Namun, laporan terpisah menyebutkan bahwa penanganan banjir masih terkendala minimnya peralatan kebencanaan, seperti perahu dan pompa air yang diperlukan untuk operasional di lapangan. Kondisi ini menjadi tantangan bagi BPBD di tengah meningkatnya jumlah wilayah terdampak.

Reaksi dan Kehidupan Warga

Video sirine yang meraung beredar cepat di media sosial dan grup WhatsApp warga. Banyak yang bereaksi dengan kekhawatiran, doa, dan upaya persiapan evakuasi mandiri. Komentar warga berkisar dari harapan agar air cepat surut, hingga kekhawatiran akan barang-barang milik mereka yang sudah mulai terendam.

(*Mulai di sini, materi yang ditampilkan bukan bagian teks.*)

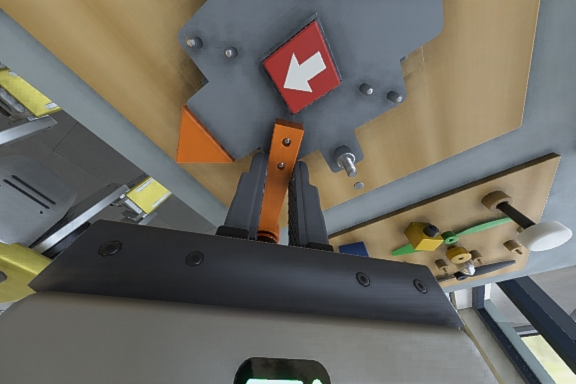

Beberapa warga setempat juga terpaksa menunda aktivitas ekonomi dan sekolah, karena genangan air membuat mobilitas menjadi sulit. Jalan utama pada beberapa titik berubah menjadi lautan kecil yang membutuhkan kehati-hatian ekstra.

Catatan dan Imbauan Terakhir

Meski sampai saat ini belum ada laporan resmi mengenai korban jiwa, keadaan ini tetap serius. Pemerintah daerah terus mengimbau warga untuk tetap waspada, memantau perkembangan cuaca, serta segera pindah ke tempat aman bila situasi memburuk.

Warga juga diingatkan agar tidak melewati daerah banjir sendirian, terutama bila arus air semakin kuat, karena bisa membahayakan keselamatan.